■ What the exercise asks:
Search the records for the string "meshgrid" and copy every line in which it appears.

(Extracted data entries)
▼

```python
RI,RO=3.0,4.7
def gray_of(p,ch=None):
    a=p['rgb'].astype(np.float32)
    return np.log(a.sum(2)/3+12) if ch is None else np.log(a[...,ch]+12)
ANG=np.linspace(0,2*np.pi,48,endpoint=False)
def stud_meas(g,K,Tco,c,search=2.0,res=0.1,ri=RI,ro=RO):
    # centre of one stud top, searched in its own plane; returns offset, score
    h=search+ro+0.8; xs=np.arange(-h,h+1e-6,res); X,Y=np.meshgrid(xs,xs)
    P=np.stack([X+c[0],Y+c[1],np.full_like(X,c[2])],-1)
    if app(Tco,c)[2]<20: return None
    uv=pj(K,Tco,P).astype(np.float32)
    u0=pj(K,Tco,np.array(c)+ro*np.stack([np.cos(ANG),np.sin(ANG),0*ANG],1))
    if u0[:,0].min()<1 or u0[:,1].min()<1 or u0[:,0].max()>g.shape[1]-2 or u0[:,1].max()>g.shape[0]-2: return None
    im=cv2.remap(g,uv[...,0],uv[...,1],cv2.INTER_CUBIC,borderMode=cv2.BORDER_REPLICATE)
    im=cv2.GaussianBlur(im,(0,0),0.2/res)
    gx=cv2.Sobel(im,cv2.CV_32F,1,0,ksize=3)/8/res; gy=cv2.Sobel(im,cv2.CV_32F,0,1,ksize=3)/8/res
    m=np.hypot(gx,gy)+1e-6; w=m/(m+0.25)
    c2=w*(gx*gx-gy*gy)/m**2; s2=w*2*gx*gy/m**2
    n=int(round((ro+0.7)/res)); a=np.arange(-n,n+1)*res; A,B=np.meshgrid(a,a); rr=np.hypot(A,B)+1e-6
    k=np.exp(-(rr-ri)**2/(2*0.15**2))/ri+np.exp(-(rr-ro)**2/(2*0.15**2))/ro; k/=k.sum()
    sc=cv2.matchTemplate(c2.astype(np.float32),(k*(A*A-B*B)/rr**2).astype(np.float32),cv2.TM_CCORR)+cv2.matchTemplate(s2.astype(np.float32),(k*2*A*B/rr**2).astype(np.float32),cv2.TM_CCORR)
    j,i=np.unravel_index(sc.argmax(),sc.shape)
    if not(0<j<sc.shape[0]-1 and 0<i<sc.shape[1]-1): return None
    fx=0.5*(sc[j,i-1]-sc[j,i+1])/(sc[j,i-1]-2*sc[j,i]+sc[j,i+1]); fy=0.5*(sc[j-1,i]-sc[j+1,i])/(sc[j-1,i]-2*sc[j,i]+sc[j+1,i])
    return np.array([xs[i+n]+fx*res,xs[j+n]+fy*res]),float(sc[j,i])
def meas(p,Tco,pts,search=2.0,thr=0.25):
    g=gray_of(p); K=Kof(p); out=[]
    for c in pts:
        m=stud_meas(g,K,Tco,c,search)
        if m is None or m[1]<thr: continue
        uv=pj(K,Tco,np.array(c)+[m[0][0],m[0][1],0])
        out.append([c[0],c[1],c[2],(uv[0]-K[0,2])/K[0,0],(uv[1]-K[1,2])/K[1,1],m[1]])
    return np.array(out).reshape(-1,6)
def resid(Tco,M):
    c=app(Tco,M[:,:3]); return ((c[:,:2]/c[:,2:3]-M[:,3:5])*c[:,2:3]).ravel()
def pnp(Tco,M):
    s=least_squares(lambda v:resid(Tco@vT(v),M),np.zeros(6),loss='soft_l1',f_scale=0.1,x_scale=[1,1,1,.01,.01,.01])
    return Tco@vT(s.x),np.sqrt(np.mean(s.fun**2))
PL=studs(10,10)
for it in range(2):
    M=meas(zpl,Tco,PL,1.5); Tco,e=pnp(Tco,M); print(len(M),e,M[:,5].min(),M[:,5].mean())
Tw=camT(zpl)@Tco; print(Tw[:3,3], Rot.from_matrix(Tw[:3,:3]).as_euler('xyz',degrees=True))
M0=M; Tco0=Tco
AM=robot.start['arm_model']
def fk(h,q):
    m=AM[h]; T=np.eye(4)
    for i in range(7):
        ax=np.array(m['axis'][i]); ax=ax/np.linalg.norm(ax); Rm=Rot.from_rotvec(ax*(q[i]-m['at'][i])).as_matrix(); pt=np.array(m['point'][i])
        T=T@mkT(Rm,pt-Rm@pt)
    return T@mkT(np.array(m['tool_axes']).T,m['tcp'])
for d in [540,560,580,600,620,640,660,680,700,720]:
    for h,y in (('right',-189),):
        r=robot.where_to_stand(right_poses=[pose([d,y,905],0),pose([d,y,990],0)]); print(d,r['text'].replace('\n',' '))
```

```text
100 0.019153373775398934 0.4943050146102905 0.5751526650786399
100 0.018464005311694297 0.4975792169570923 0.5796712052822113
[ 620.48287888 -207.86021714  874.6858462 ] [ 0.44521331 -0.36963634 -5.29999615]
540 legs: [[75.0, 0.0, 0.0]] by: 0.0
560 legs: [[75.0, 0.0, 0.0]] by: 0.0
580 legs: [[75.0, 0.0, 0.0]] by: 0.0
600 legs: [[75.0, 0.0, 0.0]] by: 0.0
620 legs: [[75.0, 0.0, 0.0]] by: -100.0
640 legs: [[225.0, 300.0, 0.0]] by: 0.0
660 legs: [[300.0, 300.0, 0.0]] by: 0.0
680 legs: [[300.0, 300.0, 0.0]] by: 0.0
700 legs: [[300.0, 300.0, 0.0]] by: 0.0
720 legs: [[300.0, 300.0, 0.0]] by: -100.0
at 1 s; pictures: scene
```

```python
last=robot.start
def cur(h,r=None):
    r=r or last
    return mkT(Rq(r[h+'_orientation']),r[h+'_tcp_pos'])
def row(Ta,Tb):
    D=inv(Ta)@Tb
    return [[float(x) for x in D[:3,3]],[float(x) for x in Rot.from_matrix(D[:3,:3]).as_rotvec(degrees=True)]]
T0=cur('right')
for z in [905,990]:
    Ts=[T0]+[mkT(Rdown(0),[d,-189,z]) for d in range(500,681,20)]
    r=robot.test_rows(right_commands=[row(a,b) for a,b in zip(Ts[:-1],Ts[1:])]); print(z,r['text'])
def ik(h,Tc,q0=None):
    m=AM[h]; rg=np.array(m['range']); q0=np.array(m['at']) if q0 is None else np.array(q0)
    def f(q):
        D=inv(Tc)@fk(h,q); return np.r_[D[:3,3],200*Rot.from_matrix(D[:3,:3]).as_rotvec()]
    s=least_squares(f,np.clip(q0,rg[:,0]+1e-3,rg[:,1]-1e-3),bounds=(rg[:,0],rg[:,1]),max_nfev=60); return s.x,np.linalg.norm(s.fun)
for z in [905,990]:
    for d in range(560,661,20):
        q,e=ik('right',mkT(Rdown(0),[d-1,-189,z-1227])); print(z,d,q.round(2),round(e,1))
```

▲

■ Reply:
    h=search+ro+0.8; xs=np.arange(-h,h+1e-6,res); X,Y=np.meshgrid(xs,xs)
    n=int(round((ro+0.7)/res)); a=np.arange(-n,n+1)*res; A,B=np.meshgrid(a,a); rr=np.hypot(A,B)+1e-6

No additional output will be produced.